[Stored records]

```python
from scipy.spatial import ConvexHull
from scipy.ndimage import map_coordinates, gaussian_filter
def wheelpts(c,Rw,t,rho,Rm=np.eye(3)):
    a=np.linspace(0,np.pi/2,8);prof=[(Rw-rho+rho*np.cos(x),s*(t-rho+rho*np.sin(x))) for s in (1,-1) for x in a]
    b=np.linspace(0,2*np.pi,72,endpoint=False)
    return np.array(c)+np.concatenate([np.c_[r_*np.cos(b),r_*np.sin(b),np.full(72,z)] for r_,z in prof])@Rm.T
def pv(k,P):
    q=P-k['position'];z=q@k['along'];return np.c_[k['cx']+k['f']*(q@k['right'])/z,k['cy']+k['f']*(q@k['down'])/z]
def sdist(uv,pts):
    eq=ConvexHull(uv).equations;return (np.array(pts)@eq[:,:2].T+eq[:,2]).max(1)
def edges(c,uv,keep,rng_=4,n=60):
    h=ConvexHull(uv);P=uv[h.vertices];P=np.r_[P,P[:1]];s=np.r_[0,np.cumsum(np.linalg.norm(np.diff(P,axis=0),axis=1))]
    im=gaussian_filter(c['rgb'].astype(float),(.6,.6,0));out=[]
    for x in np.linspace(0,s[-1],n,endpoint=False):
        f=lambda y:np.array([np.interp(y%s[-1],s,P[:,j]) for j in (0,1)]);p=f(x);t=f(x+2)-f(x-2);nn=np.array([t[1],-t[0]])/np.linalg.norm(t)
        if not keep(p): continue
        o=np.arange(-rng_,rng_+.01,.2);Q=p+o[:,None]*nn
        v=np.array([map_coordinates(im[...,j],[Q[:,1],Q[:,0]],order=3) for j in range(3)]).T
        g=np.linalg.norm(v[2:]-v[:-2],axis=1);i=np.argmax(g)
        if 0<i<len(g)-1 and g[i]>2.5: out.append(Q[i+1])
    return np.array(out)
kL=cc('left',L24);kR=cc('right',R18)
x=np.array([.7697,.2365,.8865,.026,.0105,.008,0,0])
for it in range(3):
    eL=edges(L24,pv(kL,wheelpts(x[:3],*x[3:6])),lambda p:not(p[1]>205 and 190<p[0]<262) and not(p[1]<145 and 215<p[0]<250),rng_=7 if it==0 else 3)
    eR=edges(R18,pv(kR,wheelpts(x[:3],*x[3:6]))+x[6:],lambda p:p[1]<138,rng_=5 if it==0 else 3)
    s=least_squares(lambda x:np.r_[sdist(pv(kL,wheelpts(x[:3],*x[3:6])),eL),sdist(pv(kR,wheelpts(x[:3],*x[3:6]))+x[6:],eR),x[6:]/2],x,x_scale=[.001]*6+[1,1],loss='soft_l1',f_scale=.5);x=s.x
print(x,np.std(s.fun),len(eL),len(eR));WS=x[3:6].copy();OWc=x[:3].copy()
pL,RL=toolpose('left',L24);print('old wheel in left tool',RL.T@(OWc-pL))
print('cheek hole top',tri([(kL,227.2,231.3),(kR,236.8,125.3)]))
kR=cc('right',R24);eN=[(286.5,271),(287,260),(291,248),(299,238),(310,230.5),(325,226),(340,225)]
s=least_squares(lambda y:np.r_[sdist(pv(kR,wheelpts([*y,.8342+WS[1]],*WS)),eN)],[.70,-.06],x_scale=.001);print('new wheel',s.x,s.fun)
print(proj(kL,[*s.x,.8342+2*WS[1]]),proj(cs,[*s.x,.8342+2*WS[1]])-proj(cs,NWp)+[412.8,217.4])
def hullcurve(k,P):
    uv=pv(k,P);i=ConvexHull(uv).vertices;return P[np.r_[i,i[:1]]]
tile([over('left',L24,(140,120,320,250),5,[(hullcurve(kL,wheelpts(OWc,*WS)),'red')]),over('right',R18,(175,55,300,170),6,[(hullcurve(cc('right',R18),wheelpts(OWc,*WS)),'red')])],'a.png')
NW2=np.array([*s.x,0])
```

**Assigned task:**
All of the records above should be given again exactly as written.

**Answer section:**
```python
from scipy.spatial import ConvexHull
from scipy.ndimage import map_coordinates, gaussian_filter
def wheelpts(c,Rw,t,rho,Rm=np.eye(3)):
    a=np.linspace(0,np.pi/2,8);prof=[(Rw-rho+rho*np.cos(x),s*(t-rho+rho*np.sin(x))) for s in (1,-1) for x in a]
    b=np.linspace(0,2*np.pi,72,endpoint=False)
    return np.array(c)+np.concatenate([np.c_[r_*np.cos(b),r_*np.sin(b),np.full(72,z)] for r_,z in prof])@Rm.T
def pv(k,P):
    q=P-k['position'];z=q@k['along'];return np.c_[k['cx']+k['f']*(q@k['right'])/z,k['cy']+k['f']*(q@k['down'])/z]
def sdist(uv,pts):
    eq=ConvexHull(uv).equations;return (np.array(pts)@eq[:,:2].T+eq[:,2]).max(1)
def edges(c,uv,keep,rng_=4,n=60):
    h=ConvexHull(uv);P=uv[h.vertices];P=np.r_[P,P[:1]];s=np.r_[0,np.cumsum(np.linalg.norm(np.diff(P,axis=0),axis=1))]
    im=gaussian_filter(c['rgb'].astype(float),(.6,.6,0));out=[]
    for x in np.linspace(0,s[-1],n,endpoint=False):
        f=lambda y:np.array([np.interp(y%s[-1],s,P[:,j]) for j in (0,1)]);p=f(x);t=f(x+2)-f(x-2);nn=np.array([t[1],-t[0]])/np.linalg.norm(t)
        if not keep(p): continue
        o=np.arange(-rng_,rng_+.01,.2);Q=p+o[:,None]*nn
        v=np.array([map_coordinates(im[...,j],[Q[:,1],Q[:,0]],order=3) for j in range(3)]).T
        g=np.linalg.norm(v[2:]-v[:-2],axis=1);i=np.argmax(g)
        if 0<i<len(g)-1 and g[i]>2.5: out.append(Q[i+1])
    return np.array(out)
kL=cc('left',L24);kR=cc('right',R18)
x=np.array([.7697,.2365,.8865,.026,.0105,.008,0,0])
for it in range(3):
    eL=edges(L24,pv(kL,wheelpts(x[:3],*x[3:6])),lambda p:not(p[1]>205 and 190<p[0]<262) and not(p[1]<145 and 215<p[0]<250),rng_=7 if it==0 else 3)
    eR=edges(R18,pv(kR,wheelpts(x[:3],*x[3:6]))+x[6:],lambda p:p[1]<138,rng_=5 if it==0 else 3)
    s=least_squares(lambda x:np.r_[sdist(pv(kL,wheelpts(x[:3],*x[3:6])),eL),sdist(pv(kR,wheelpts(x[:3],*x[3:6]))+x[6:],eR),x[6:]/2],x,x_scale=[.001]*6+[1,1],loss='soft_l1',f_scale=.5);x=s.x
print(x,np.std(s.fun),len(eL),len(eR));WS=x[3:6].copy();OWc=x[:3].copy()
pL,RL=toolpose('left',L24);print('old wheel in left tool',RL.T@(OWc-pL))
print('cheek hole top',tri([(kL,227.2,231.3),(kR,236.8,125.3)]))
kR=cc('right',R24);eN=[(286.5,271),(287,260),(291,248),(299,238),(310,230.5),(325,226),(340,225)]
s=least_squares(lambda y:np.r_[sdist(pv(kR,wheelpts([*y,.8342+WS[1]],*WS)),eN)],[.70,-.06],x_scale=.001);print('new wheel',s.x,s.fun)
print(proj(kL,[*s.x,.8342+2*WS[1]]),proj(cs,[*s.x,.8342+2*WS[1]])-proj(cs,NWp)+[412.8,217.4])
def hullcurve(k,P):
    uv=pv(k,P);i=ConvexHull(uv).vertices;return P[np.r_[i,i[:1]]]
tile([over('left',L24,(140,120,320,250),5,[(hullcurve(kL,wheelpts(OWc,*WS)),'red')]),over('right',R18,(175,55,300,170),6,[(hullcurve(cc('right',R18),wheelpts(OWc,*WS)),'red')])],'a.png')
NW2=np.array([*s.x,0])
```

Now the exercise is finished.